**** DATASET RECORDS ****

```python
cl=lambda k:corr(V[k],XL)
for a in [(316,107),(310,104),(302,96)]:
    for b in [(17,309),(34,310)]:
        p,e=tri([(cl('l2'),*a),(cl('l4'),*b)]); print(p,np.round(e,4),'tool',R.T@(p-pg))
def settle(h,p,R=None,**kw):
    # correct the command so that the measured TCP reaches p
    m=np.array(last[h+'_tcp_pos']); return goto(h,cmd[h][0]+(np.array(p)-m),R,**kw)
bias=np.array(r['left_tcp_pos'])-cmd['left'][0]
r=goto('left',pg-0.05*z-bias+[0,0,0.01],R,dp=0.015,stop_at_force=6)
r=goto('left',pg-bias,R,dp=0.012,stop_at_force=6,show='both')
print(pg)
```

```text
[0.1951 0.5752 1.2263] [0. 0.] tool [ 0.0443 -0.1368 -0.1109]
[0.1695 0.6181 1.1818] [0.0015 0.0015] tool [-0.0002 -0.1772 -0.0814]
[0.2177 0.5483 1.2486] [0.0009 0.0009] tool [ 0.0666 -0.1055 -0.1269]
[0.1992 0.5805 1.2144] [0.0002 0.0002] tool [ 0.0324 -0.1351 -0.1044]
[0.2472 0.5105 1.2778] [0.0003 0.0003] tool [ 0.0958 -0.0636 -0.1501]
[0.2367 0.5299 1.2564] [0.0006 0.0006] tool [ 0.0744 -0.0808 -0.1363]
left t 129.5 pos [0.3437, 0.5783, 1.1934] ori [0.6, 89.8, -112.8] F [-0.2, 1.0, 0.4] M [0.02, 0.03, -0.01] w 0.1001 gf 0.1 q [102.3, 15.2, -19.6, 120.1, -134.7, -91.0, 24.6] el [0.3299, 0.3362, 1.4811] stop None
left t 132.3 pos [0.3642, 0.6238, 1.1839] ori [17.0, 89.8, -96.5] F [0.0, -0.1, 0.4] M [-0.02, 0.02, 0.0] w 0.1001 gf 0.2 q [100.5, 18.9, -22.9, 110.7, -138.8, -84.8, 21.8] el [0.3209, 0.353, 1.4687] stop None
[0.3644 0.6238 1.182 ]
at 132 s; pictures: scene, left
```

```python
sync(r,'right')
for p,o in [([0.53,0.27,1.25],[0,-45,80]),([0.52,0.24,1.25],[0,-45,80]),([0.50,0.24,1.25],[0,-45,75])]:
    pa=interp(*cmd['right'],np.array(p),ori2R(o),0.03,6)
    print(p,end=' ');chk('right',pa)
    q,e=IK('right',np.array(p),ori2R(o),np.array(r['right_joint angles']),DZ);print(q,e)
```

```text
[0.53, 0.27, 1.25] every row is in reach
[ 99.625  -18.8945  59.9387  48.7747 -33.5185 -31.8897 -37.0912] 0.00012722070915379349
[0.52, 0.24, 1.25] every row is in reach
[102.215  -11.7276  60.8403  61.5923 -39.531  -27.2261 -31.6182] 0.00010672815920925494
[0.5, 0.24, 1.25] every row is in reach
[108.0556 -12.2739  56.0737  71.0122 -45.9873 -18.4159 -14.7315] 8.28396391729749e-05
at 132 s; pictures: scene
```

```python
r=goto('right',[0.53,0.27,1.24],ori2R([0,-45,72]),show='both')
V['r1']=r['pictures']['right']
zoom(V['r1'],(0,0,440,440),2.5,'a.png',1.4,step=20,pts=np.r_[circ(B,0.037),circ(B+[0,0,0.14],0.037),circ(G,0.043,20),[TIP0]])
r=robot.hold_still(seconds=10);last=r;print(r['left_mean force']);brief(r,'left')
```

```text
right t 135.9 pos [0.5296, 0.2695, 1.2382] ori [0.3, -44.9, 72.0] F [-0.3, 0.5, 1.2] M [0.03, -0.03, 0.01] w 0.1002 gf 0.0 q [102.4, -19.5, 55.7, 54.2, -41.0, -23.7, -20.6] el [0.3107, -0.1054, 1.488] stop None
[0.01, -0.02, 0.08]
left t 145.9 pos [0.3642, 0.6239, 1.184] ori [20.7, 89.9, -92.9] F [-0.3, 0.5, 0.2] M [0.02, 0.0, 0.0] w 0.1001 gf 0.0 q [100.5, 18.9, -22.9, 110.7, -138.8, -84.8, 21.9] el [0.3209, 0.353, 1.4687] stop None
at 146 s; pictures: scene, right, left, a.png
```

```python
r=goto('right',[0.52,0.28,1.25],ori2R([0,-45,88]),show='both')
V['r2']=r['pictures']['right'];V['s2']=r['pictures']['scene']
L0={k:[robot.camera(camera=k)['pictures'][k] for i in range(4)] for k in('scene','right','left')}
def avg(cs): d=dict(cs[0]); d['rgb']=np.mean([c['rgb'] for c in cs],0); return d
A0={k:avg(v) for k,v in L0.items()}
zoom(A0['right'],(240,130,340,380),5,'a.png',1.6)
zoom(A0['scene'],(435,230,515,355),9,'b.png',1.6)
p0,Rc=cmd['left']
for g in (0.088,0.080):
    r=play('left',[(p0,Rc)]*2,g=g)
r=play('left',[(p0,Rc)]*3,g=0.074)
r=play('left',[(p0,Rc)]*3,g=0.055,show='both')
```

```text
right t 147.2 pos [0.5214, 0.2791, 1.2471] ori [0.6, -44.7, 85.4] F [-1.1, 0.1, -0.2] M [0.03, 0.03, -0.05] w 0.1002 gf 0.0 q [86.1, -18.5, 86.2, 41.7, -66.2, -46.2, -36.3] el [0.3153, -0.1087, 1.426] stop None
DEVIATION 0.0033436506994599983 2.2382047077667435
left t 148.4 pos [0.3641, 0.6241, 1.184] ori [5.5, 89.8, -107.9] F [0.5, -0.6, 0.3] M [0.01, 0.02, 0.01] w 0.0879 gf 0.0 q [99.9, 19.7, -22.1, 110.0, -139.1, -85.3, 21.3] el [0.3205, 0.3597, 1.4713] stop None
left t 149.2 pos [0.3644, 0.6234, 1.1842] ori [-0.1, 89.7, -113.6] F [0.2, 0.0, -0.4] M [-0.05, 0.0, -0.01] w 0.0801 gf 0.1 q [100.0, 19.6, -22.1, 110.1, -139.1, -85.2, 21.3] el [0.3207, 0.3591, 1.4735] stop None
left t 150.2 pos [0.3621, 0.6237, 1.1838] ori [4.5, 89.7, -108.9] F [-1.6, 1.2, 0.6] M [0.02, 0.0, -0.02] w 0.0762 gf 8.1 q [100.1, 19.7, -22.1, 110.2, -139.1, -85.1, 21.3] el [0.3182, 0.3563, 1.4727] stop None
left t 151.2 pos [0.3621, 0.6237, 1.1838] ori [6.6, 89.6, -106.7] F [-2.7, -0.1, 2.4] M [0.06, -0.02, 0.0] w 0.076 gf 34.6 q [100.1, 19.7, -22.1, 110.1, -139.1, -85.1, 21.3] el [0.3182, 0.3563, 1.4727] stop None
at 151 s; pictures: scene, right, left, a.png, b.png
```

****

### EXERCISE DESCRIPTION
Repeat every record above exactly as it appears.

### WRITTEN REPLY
```python
cl=lambda k:corr(V[k],XL)
for a in [(316,107),(310,104),(302,96)]:
    for b in [(17,309),(34,310)]:
        p,e=tri([(cl('l2'),*a),(cl('l4'),*b)]); print(p,np.round(e,4),'tool',R.T@(p-pg))
def settle(h,p,R=None,**kw):
    # correct the command so that the measured TCP reaches p
    m=np.array(last[h+'_tcp_pos']); return goto(h,cmd[h][0]+(np.array(p)-m),R,**kw)
bias=np.array(r['left_tcp_pos'])-cmd['left'][0]
r=goto('left',pg-0.05*z-bias+[0,0,0.01],R,dp=0.015,stop_at_force=6)
r=goto('left',pg-bias,R,dp=0.012,stop_at_force=6,show='both')
print(pg)
```

```text
[0.1951 0.5752 1.2263] [0. 0.] tool [ 0.0443 -0.1368 -0.1109]
[0.1695 0.6181 1.1818] [0.0015 0.0015] tool [-0.0002 -0.1772 -0.0814]
[0.2177 0.5483 1.2486] [0.0009 0.0009] tool [ 0.0666 -0.1055 -0.1269]
[0.1992 0.5805 1.2144] [0.0002 0.0002] tool [ 0.0324 -0.1351 -0.1044]
[0.2472 0.5105 1.2778] [0.0003 0.0003] tool [ 0.0958 -0.0636 -0.1501]
[0.2367 0.5299 1.2564] [0.0006 0.0006] tool [ 0.0744 -0.0808 -0.1363]
left t 129.5 pos [0.3437, 0.5783, 1.1934] ori [0.6, 89.8, -112.8] F [-0.2, 1.0, 0.4] M [0.02, 0.03, -0.01] w 0.1001 gf 0.1 q [102.3, 15.2, -19.6, 120.1, -134.7, -91.0, 24.6] el [0.3299, 0.3362, 1.4811] stop None
left t 132.3 pos [0.3642, 0.6238, 1.1839] ori [17.0, 89.8, -96.5] F [0.0, -0.1, 0.4] M [-0.02, 0.02, 0.0] w 0.1001 gf 0.2 q [100.5, 18.9, -22.9, 110.7, -138.8, -84.8, 21.8] el [0.3209, 0.353, 1.4687] stop None
[0.3644 0.6238 1.182 ]
at 132 s; pictures: scene, left
```

```python
sync(r,'right')
for p,o in [([0.53,0.27,1.25],[0,-45,80]),([0.52,0.24,1.25],[0,-45,80]),([0.50,0.24,1.25],[0,-45,75])]:
    pa=interp(*cmd['right'],np.array(p),ori2R(o),0.03,6)
    print(p,end=' ');chk('right',pa)
    q,e=IK('right',np.array(p),ori2R(o),np.array(r['right_joint angles']),DZ);print(q,e)
```

```text
[0.53, 0.27, 1.25] every row is in reach
[ 99.625  -18.8945  59.9387  48.7747 -33.5185 -31.8897 -37.0912] 0.00012722070915379349
[0.52, 0.24, 1.25] every row is in reach
[102.215  -11.7276  60.8403  61.5923 -39.531  -27.2261 -31.6182] 0.00010672815920925494
[0.5, 0.24, 1.25] every row is in reach
[108.0556 -12.2739  56.0737  71.0122 -45.9873 -18.4159 -14.7315] 8.28396391729749e-05
at 132 s; pictures: scene
```

```python
r=goto('right',[0.53,0.27,1.24],ori2R([0,-45,72]),show='both')
V['r1']=r['pictures']['right']
zoom(V['r1'],(0,0,440,440),2.5,'a.png',1.4,step=20,pts=np.r_[circ(B,0.037),circ(B+[0,0,0.14],0.037),circ(G,0.043,20),[TIP0]])
r=robot.hold_still(seconds=10);last=r;print(r['left_mean force']);brief(r,'left')
```

```text
right t 135.9 pos [0.5296, 0.2695, 1.2382] ori [0.3, -44.9, 72.0] F [-0.3, 0.5, 1.2] M [0.03, -0.03, 0.01] w 0.1002 gf 0.0 q [102.4, -19.5, 55.7, 54.2, -41.0, -23.7, -20.6] el [0.3107, -0.1054, 1.488] stop None
[0.01, -0.02, 0.08]
left t 145.9 pos [0.3642, 0.6239, 1.184] ori [20.7, 89.9, -92.9] F [-0.3, 0.5, 0.2] M [0.02, 0.0, 0.0] w 0.1001 gf 0.0 q [100.5, 18.9, -22.9, 110.7, -138.8, -84.8, 21.9] el [0.3209, 0.353, 1.4687] stop None
at 146 s; pictures: scene, right, left, a.png
```

```python
r=goto('right',[0.52,0.28,1.25],ori2R([0,-45,88]),show='both')
V['r2']=r['pictures']['right'];V['s2']=r['pictures']['scene']
L0={k:[robot.camera(camera=k)['pictures'][k] for i in range(4)] for k in('scene','right','left')}
def avg(cs): d=dict(cs[0]); d['rgb']=np.mean([c['rgb'] for c in cs],0); return d
A0={k:avg(v) for k,v in L0.items()}
zoom(A0['right'],(240,130,340,380),5,'a.png',1.6)
zoom(A0['scene'],(435,230,515,355),9,'b.png',1.6)
p0,Rc=cmd['left']
for g in (0.088,0.080):
    r=play('left',[(p0,Rc)]*2,g=g)
r=play('left',[(p0,Rc)]*3,g=0.074)
r=play('left',[(p0,Rc)]*3,g=0.055,show='both')
```

```text
right t 147.2 pos [0.5214, 0.2791, 1.2471] ori [0.6, -44.7, 85.4] F [-1.1, 0.1, -0.2] M [0.03, 0.03, -0.05] w 0.1002 gf 0.0 q [86.1, -18.5, 86.2, 41.7, -66.2, -46.2, -36.3] el [0.3153, -0.1087, 1.426] stop None
DEVIATION 0.0033436506994599983 2.2382047077667435
left t 148.4 pos [0.3641, 0.6241, 1.184] ori [5.5, 89.8, -107.9] F [0.5, -0.6, 0.3] M [0.01, 0.02, 0.01] w 0.0879 gf 0.0 q [99.9, 19.7, -22.1, 110.0, -139.1, -85.3, 21.3] el [0.3205, 0.3597, 1.4713] stop None
left t 149.2 pos [0.3644, 0.6234, 1.1842] ori [-0.1, 89.7, -113.6] F [0.2, 0.0, -0.4] M [-0.05, 0.0, -0.01] w 0.0801 gf 0.1 q [100.0, 19.6, -22.1, 110.1, -139.1, -85.2, 21.3] el [0.3207, 0.3591, 1.4735] stop None
left t 150.2 pos [0.3621, 0.6237, 1.1838] ori [4.5, 89.7, -108.9] F [-1.6, 1.2, 0.6] M [0.02, 0.0, -0.02] w 0.0762 gf 8.1 q [100.1, 19.7, -22.1, 110.2, -139.1, -85.1, 21.3] el [0.3182, 0.3563, 1.4727] stop None
left t 151.2 pos [0.3621, 0.6237, 1.1838] ori [6.6, 89.6, -106.7] F [-2.7, -0.1, 2.4] M [0.06, -0.02, 0.0] w 0.076 gf 34.6 q [100.1, 19.7, -22.1, 110.1, -139.1, -85.1, 21.3] el [0.3182, 0.3563, 1.4727] stop None
at 151 s; pictures: scene, right, left, a.png, b.png
```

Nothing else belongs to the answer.